Gli orientamenti del Garante italiano sul tema supply chain attack
Non sono mancati neppure in Italia, negli ultimi anni, casi di attacchi informatici alla catena di approvvigionamento. Dalle vulnerabilità nei servizi gestiti da terze parti, fino alle falle nei dispositivi connessi o nei canali di accesso remoto, il bersaglio degli hacker si è spostato sempre più spesso verso l’anello debole della filiera digitale, sfruttando la fiducia tra organizzazioni e fornitori per introdursi nei sistemi e compromettere dati sensibili.

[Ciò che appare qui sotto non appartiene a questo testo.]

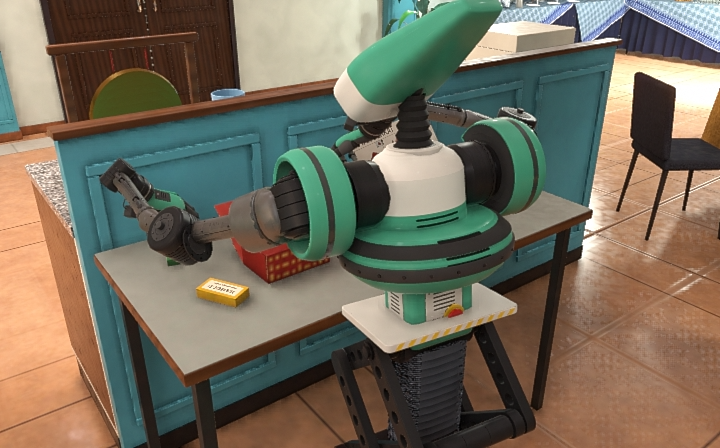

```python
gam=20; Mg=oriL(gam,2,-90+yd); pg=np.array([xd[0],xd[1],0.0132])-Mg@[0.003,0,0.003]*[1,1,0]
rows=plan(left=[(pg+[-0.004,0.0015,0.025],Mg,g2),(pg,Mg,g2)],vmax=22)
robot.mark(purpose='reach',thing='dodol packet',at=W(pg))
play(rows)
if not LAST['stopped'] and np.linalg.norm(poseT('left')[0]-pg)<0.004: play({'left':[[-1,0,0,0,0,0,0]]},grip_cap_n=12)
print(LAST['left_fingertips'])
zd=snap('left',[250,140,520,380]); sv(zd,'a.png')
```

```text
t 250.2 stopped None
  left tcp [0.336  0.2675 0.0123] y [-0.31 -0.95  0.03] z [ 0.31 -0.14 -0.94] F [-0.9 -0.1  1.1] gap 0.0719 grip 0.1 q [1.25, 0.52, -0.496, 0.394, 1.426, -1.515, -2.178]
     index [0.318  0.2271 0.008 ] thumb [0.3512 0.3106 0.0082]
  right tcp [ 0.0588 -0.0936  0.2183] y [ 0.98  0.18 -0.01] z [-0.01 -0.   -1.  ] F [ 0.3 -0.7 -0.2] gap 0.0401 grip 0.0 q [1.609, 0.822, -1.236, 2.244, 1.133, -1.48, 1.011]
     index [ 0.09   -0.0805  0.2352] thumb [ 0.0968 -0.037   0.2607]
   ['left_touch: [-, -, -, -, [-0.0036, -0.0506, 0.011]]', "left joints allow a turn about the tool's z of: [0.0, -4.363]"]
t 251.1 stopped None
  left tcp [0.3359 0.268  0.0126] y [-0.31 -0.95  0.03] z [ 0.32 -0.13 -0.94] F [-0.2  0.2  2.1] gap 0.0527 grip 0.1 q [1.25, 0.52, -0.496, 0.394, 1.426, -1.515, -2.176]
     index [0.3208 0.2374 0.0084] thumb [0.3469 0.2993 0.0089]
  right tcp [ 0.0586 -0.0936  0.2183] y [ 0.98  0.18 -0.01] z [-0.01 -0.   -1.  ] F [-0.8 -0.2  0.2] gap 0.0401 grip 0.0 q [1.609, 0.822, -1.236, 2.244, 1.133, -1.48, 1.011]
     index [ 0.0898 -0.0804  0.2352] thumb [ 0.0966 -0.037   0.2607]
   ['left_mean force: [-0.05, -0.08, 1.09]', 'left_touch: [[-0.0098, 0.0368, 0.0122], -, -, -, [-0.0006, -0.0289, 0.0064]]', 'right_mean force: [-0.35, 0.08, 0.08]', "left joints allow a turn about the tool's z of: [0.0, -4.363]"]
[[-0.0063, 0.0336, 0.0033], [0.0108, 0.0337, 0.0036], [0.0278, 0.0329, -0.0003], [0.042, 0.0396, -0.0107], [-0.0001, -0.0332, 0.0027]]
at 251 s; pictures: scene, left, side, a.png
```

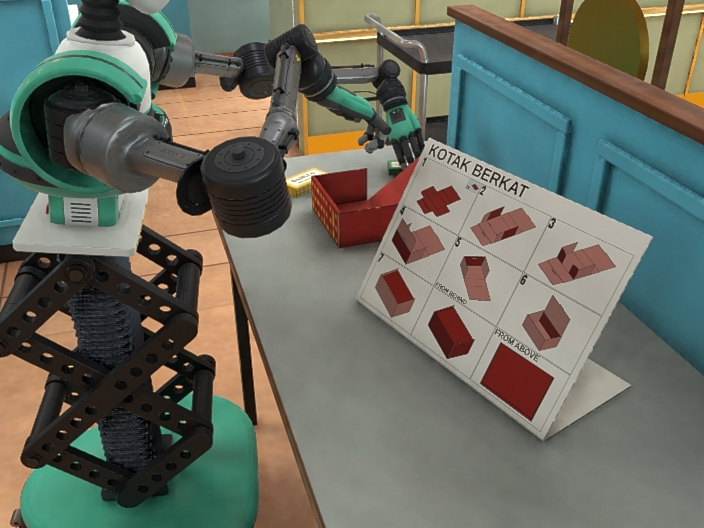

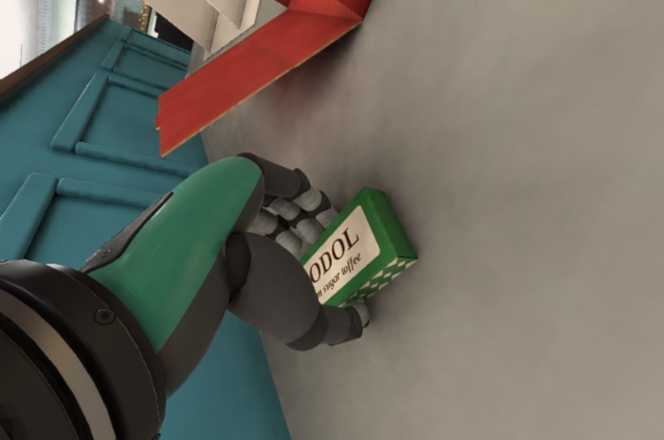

Con provvedimento del 21 marzo 2024[4], il Garante per la protezione dei dati personali è intervenuto in merito ad un attacco informatico alla catena di approvvigionamento che ha coinvolto una società operante nel settore finanziario e assicurativo, in qualità di titolare del trattamento, e il suo fornitore di servizi informatici, responsabile del trattamento. L’incidente, avvenuto il 21 gennaio 2024, ha portato alla cifratura e all’esfiltrazione di dati personali da cinque server gestiti dal fornitore. Nel caso di specie, i dati sottratti riguardavano informazioni anagrafiche, di contatto, finanziarie e creditizie, nonché documenti di identificazione (carta di identità, patente, passaporto, CNS), tutti riferibili ai clienti della società utilizzatrice del servizio informatico.
Il Garante ha ritenuto che l’incidente presentasse caratteristiche tipiche di un service provider attack di elevato impatto, data la centralità del fornitore colpito nei processi di trattamento di dati tale da produrre potenziali rischi di furto d’identità, frodi finanziarie e danni reputazionali. Alla luce di tali circostanze, il Garante ha adottato un’ingiunzione rivolta alla Società, disponendo di comunicare la violazione dei dati personali agli interessati coinvolti entro quindici giorni dalla ricezione del provvedimento stesso.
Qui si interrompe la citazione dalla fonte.